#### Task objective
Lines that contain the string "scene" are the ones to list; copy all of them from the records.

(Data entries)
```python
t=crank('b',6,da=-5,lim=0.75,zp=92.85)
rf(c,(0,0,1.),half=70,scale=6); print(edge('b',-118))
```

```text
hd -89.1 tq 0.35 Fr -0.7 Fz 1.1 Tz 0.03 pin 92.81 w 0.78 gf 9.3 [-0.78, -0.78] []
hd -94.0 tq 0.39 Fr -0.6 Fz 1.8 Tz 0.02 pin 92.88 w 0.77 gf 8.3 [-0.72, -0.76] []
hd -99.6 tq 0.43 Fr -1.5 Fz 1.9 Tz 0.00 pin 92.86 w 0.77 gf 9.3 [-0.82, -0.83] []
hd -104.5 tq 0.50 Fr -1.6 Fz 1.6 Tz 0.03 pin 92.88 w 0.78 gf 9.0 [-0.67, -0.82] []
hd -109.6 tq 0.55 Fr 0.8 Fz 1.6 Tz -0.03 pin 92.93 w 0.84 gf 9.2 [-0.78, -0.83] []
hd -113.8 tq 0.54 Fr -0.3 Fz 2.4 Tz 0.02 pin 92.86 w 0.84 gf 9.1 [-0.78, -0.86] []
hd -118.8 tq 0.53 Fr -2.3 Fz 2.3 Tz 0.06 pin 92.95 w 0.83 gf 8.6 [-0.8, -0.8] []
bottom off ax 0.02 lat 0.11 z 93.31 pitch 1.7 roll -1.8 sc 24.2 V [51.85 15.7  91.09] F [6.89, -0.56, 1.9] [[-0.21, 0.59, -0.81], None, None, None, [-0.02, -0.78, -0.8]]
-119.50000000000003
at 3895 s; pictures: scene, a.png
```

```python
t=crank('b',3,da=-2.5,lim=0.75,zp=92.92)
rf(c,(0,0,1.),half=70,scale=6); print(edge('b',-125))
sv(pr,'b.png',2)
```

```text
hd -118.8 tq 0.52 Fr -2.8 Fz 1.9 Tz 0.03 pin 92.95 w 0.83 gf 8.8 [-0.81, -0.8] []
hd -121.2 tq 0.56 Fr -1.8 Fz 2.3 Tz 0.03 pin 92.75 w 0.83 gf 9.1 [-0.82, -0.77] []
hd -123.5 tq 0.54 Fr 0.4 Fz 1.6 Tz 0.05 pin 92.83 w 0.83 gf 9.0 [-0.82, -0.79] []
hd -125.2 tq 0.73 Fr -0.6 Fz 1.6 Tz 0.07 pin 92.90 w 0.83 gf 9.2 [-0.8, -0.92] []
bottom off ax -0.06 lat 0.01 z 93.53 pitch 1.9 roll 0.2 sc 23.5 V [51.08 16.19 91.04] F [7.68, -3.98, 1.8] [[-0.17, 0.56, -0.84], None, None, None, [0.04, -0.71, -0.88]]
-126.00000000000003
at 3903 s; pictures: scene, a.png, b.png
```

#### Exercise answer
at 3895 s; pictures: scene, a.png
at 3903 s; pictures: scene, a.png, b.png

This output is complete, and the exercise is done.